Heavenly Merchandize synopsis
Heavenly Merchandize offers a critical review of the role of religion in creating a market economy in early America. Focusing on New England's economic culture, she looks at trade through the eyes of four generations of Boston merchants, based on their personal letters, memoirs, business records and diaries to reveal how traders have built a new form of exchange through profound transformations. In a well-understood understanding of discipline, caring, and the meaning of New England.
Marc Valerie traces the careers of men like Robert Kayan, a London immigrant punished by his church for aggressive business practices. John Hall, Silversmith, Trader who helped establish business networks in the West Indies; and Hugh Hall, one of the first slave traders in New England.
Explores how Boston's ministers redrafted their moral language throughout the century, from a written speech against many market practices to a universalist divine view that justified England's commercial hegemony and began the market as a divine building. Valerie goes beyond simple readings that reduce business to secular mental groups and refutes the common notion of the inherent convergence of commitment and capitalism.
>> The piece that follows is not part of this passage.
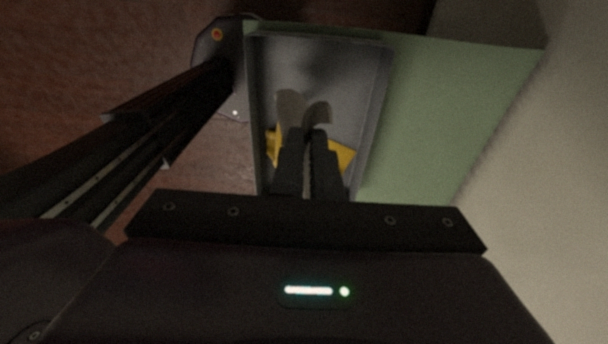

He explains how ideas have changed about what it means to be religious and familiar with the business practices of Boston merchants, who filled their books with reflections in the Bible and the natural order, founded the churches and led them, and spiritual reflections written in their letters and their daily memoirs. .
Unprecedented in a wide and rich range of ideas, Heavenly Merchandise highlights the history behind the ongoing American dilemma of ethics and the marketplace.